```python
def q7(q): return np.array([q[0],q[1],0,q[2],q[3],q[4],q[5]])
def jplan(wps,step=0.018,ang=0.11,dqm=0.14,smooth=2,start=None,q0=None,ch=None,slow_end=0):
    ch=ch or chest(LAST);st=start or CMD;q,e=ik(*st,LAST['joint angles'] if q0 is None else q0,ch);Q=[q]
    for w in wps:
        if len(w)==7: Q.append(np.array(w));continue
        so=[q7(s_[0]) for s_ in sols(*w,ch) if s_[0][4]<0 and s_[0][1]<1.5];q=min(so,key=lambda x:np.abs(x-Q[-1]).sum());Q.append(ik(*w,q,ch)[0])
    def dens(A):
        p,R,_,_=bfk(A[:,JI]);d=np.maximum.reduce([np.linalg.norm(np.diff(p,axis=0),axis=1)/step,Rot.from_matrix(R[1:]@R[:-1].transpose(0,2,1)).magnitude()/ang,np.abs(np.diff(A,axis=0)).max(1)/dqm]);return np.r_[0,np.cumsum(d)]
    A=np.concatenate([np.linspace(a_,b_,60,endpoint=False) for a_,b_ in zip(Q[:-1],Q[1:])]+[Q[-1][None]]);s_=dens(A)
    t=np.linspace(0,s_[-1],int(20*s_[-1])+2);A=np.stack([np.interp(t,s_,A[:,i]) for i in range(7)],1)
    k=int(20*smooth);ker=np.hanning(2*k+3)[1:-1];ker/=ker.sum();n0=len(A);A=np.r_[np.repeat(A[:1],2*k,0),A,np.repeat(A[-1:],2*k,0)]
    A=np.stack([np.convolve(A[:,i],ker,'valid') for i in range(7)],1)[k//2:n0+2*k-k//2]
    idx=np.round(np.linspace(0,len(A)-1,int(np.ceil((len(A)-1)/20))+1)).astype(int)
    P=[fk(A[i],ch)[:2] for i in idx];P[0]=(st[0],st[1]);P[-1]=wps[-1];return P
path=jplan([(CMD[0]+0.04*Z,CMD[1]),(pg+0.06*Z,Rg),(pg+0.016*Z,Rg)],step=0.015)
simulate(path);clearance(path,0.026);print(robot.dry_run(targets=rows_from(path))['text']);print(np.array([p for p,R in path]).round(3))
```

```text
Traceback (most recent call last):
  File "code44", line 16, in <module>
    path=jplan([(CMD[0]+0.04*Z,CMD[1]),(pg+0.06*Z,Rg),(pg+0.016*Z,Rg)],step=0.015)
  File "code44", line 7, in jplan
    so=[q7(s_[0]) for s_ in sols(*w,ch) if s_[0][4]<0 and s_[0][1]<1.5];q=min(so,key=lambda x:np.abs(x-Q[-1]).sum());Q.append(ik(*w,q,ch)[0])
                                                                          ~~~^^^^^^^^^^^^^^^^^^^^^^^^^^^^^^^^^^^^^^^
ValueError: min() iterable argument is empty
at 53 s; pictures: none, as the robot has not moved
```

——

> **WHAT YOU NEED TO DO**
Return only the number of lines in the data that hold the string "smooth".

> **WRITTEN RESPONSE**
2